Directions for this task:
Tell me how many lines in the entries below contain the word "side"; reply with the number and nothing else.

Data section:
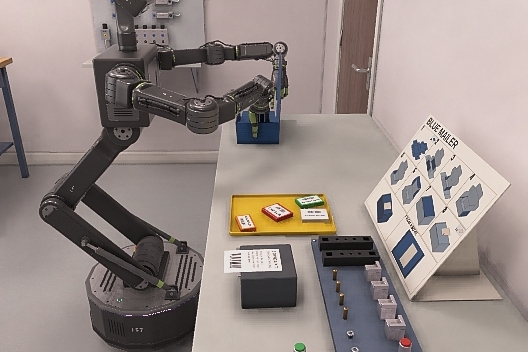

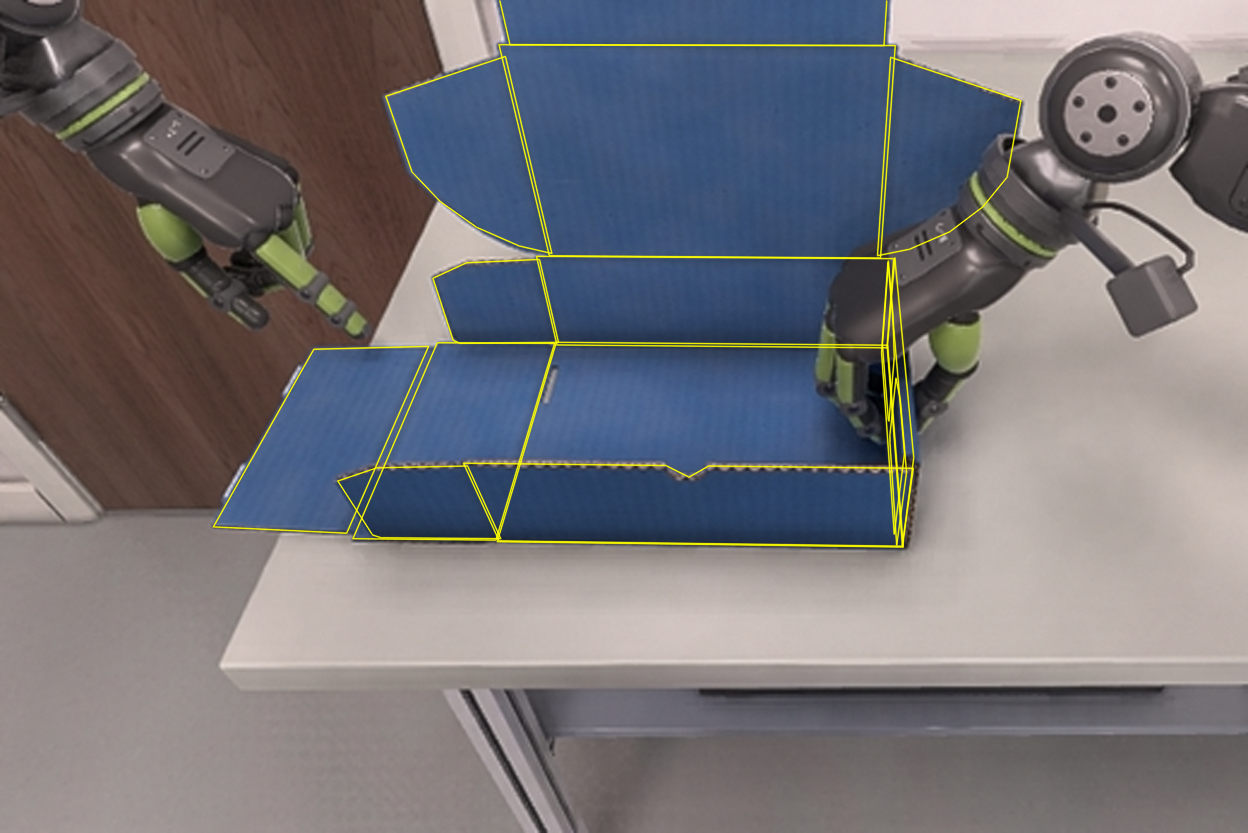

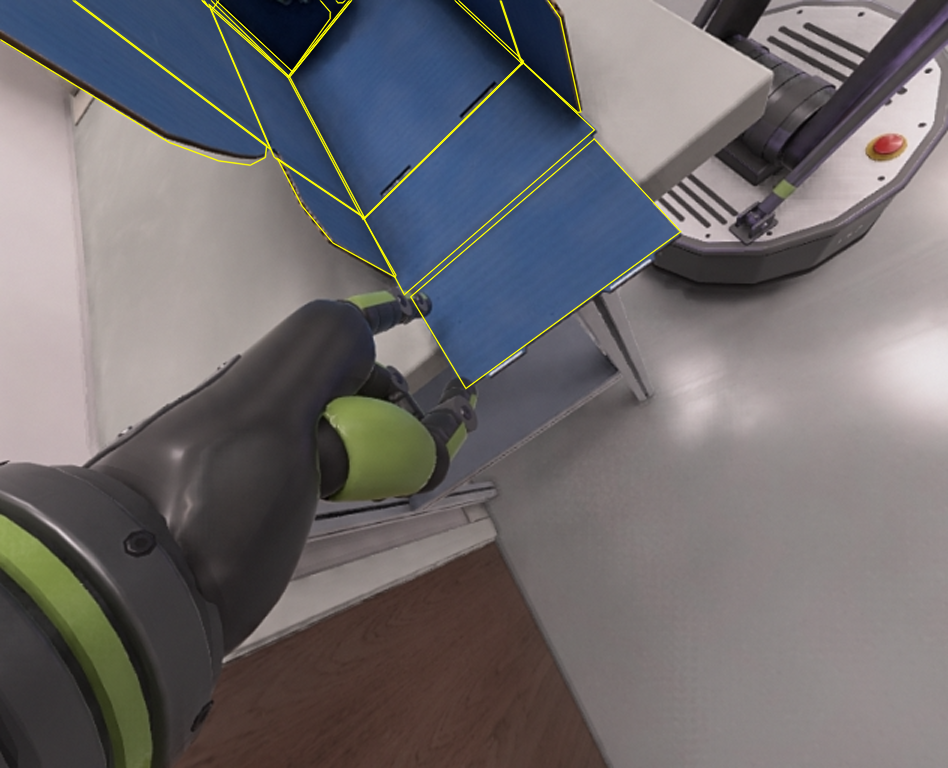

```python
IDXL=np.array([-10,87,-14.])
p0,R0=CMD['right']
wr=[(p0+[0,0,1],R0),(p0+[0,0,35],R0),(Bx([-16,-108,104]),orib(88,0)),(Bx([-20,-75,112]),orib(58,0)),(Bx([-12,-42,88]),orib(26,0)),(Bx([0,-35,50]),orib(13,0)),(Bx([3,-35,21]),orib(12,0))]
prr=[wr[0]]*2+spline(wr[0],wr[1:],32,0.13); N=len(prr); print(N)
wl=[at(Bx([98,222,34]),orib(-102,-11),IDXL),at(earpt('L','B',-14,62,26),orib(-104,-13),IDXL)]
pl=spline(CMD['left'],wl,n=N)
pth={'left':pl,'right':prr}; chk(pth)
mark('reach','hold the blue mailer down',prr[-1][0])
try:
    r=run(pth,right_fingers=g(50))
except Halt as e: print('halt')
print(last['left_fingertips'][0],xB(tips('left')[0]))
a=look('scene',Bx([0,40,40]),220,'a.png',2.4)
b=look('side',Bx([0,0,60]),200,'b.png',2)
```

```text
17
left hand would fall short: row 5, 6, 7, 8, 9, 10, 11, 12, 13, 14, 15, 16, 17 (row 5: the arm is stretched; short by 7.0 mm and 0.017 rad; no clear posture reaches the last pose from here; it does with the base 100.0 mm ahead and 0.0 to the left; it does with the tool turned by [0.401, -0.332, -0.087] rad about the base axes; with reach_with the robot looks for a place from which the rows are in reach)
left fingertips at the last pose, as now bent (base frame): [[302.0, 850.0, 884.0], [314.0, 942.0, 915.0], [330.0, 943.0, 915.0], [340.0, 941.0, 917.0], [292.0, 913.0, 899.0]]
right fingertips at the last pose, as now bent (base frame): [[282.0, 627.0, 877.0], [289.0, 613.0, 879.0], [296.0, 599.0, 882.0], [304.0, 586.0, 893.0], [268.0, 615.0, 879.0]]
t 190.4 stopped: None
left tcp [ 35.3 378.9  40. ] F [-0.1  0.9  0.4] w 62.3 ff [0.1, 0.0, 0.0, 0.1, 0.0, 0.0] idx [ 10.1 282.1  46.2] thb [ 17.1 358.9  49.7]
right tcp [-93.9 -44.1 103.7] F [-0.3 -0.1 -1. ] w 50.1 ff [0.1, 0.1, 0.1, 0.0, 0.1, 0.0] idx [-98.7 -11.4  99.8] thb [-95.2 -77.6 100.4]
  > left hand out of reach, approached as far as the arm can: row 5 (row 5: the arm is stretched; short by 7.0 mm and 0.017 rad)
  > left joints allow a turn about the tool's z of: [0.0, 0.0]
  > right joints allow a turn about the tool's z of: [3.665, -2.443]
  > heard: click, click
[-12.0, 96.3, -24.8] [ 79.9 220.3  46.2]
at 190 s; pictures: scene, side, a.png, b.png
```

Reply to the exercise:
2